ABSTRACT

Objective:

Epilepsy leads changes in sleep structure. In patients with epilepsy, concomitant sleep disorder (sleep-disordered breathing, periodic limb movement disorder etc.) may increase the number of seizures. Juvenile Myoclonic Epilepsy (JME) composes 8-10% of hereditary idiopathic generalized epilepsy syndromes. Awakening suddenly and sleeplessness may trigger seizures. In general, sleep EEG is more abnormal than EEG recorded during wakefullness. While EEG changes are apparently activated during slow wave sleep, discharges have a tendency to diminish during R period. Cyclic altenating pattern (CAP) is characterized by periodic EEG activity of N sleep and transient electrocortical changes to be different from ground EEG activity and intervals last one minute. CAP is a periodic activity composed of A and B phases.

Patients and Methods:

10 patients with JME followed for average of 4 years were examined by polysomnography (PSG). All patients were taking antiepileptic therapy and had no epileptic seizure for last three months. 10 individuals matched for ages considered as controls.

Results:

Median Epworth Sleepness Scale score was 3. Average time to fell asleep for patients with JME was 8.4 minutes, average total sleep time was 390 minutes, stage N1 9.8%, N2 41.5%, N3 21.9%, R 26.8%. No associated sleep disorder was observed. CAP results for patients with JME and controls were 39.9% and 26.6%, respectively.

Conclusion:

Patients did not report any specific complaint for sleep disorder symptoms.

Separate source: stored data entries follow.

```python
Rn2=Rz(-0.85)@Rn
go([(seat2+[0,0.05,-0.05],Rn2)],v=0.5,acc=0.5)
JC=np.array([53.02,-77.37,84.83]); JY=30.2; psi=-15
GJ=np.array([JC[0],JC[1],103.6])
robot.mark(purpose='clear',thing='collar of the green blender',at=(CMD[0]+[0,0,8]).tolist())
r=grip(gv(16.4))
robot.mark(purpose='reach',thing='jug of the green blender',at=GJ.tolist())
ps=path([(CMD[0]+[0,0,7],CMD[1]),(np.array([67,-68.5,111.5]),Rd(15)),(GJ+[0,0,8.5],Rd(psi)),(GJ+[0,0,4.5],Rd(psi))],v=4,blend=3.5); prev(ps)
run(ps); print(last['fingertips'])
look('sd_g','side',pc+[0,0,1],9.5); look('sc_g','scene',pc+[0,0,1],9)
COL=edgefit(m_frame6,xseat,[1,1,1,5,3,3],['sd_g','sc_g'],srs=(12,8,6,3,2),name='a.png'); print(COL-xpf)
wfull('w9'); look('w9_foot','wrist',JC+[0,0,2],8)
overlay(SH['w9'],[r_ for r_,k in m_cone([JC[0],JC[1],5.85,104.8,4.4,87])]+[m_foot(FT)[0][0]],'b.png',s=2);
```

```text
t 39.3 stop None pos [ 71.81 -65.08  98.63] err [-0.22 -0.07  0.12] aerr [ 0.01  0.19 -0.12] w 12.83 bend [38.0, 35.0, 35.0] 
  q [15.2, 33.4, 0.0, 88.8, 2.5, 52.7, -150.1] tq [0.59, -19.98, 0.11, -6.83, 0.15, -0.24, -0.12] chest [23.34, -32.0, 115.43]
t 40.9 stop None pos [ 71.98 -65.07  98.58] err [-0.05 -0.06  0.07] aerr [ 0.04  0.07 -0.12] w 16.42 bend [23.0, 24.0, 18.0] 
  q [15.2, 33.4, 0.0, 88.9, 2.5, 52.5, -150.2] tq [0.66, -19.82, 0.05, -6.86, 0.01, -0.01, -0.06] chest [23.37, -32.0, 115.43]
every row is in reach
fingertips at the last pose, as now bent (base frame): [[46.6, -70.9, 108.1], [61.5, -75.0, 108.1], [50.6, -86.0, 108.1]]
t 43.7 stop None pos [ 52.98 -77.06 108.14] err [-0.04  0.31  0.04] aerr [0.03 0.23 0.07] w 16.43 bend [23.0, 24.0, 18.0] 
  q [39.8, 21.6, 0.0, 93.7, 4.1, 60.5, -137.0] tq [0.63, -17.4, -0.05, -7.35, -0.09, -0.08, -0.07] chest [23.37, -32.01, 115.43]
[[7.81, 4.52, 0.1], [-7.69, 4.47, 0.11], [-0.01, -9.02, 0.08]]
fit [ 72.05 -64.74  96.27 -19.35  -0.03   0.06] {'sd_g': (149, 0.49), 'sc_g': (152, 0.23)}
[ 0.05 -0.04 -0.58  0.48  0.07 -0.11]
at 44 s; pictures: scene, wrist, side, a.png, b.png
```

Our study suggests that, when compared to control group, sleep EEG of patients with JME were more pathologic with the increment of arousals during sleep and provide ground to epileptic activity, disruption of sleep integrity and the possibility of associated sleep disorders. As a result, physicians should be careful for sleep disorders in epileptic patients who take medicine regularly, have no epileptic seizure and describe no sleep complaints.